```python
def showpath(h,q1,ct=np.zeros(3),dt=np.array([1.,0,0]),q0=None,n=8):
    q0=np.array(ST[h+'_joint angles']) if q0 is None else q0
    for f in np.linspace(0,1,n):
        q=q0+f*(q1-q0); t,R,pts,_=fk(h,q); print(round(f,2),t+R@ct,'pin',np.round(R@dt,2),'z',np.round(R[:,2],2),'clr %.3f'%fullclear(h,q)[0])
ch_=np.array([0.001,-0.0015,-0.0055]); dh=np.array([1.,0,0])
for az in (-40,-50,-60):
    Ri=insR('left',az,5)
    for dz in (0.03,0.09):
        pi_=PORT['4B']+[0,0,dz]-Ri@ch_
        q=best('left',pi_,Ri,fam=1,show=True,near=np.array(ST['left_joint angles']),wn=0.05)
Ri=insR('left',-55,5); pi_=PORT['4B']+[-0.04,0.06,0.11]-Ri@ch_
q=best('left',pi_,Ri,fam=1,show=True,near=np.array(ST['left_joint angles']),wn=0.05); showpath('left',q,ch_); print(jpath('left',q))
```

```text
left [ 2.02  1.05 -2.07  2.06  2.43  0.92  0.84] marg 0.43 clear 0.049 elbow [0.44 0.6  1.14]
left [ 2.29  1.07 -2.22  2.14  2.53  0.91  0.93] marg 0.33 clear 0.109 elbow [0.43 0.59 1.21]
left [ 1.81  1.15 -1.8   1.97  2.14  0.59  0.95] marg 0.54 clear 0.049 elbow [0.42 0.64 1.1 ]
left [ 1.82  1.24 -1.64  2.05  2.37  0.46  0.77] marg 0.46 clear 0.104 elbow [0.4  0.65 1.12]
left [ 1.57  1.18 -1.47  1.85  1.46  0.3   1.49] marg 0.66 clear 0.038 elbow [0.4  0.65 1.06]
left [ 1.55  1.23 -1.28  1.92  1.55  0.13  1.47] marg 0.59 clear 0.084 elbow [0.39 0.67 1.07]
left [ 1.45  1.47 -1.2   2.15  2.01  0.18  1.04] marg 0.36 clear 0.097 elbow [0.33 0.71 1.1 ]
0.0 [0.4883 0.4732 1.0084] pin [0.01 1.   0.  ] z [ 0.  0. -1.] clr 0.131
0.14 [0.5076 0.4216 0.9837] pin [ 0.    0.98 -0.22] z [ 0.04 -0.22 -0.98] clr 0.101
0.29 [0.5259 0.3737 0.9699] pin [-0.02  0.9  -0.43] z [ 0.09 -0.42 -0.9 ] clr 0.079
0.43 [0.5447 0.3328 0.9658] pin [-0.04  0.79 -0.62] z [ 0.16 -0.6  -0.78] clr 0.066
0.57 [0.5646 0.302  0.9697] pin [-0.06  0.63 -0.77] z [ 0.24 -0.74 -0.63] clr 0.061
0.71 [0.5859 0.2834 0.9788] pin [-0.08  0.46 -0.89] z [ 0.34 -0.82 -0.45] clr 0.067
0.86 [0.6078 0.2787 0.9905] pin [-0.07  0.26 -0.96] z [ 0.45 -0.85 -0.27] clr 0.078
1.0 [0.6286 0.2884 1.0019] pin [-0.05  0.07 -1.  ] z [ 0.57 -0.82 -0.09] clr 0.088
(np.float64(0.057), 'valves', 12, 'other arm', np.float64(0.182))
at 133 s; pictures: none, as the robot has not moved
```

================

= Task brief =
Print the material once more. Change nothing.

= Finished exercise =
```python
def showpath(h,q1,ct=np.zeros(3),dt=np.array([1.,0,0]),q0=None,n=8):
    q0=np.array(ST[h+'_joint angles']) if q0 is None else q0
    for f in np.linspace(0,1,n):
        q=q0+f*(q1-q0); t,R,pts,_=fk(h,q); print(round(f,2),t+R@ct,'pin',np.round(R@dt,2),'z',np.round(R[:,2],2),'clr %.3f'%fullclear(h,q)[0])
ch_=np.array([0.001,-0.0015,-0.0055]); dh=np.array([1.,0,0])
for az in (-40,-50,-60):
    Ri=insR('left',az,5)
    for dz in (0.03,0.09):
        pi_=PORT['4B']+[0,0,dz]-Ri@ch_
        q=best('left',pi_,Ri,fam=1,show=True,near=np.array(ST['left_joint angles']),wn=0.05)
Ri=insR('left',-55,5); pi_=PORT['4B']+[-0.04,0.06,0.11]-Ri@ch_
q=best('left',pi_,Ri,fam=1,show=True,near=np.array(ST['left_joint angles']),wn=0.05); showpath('left',q,ch_); print(jpath('left',q))
```

```text
left [ 2.02  1.05 -2.07  2.06  2.43  0.92  0.84] marg 0.43 clear 0.049 elbow [0.44 0.6  1.14]
left [ 2.29  1.07 -2.22  2.14  2.53  0.91  0.93] marg 0.33 clear 0.109 elbow [0.43 0.59 1.21]
left [ 1.81  1.15 -1.8   1.97  2.14  0.59  0.95] marg 0.54 clear 0.049 elbow [0.42 0.64 1.1 ]
left [ 1.82  1.24 -1.64  2.05  2.37  0.46  0.77] marg 0.46 clear 0.104 elbow [0.4  0.65 1.12]
left [ 1.57  1.18 -1.47  1.85  1.46  0.3   1.49] marg 0.66 clear 0.038 elbow [0.4  0.65 1.06]
left [ 1.55  1.23 -1.28  1.92  1.55  0.13  1.47] marg 0.59 clear 0.084 elbow [0.39 0.67 1.07]
left [ 1.45  1.47 -1.2   2.15  2.01  0.18  1.04] marg 0.36 clear 0.097 elbow [0.33 0.71 1.1 ]
0.0 [0.4883 0.4732 1.0084] pin [0.01 1.   0.  ] z [ 0.  0. -1.] clr 0.131
0.14 [0.5076 0.4216 0.9837] pin [ 0.    0.98 -0.22] z [ 0.04 -0.22 -0.98] clr 0.101
0.29 [0.5259 0.3737 0.9699] pin [-0.02  0.9  -0.43] z [ 0.09 -0.42 -0.9 ] clr 0.079
0.43 [0.5447 0.3328 0.9658] pin [-0.04  0.79 -0.62] z [ 0.16 -0.6  -0.78] clr 0.066
0.57 [0.5646 0.302  0.9697] pin [-0.06  0.63 -0.77] z [ 0.24 -0.74 -0.63] clr 0.061
0.71 [0.5859 0.2834 0.9788] pin [-0.08  0.46 -0.89] z [ 0.34 -0.82 -0.45] clr 0.067
0.86 [0.6078 0.2787 0.9905] pin [-0.07  0.26 -0.96] z [ 0.45 -0.85 -0.27] clr 0.078
1.0 [0.6286 0.2884 1.0019] pin [-0.05  0.07 -1.  ] z [ 0.57 -0.82 -0.09] clr 0.088
(np.float64(0.057), 'valves', 12, 'other arm', np.float64(0.182))
at 133 s; pictures: none, as the robot has not moved
```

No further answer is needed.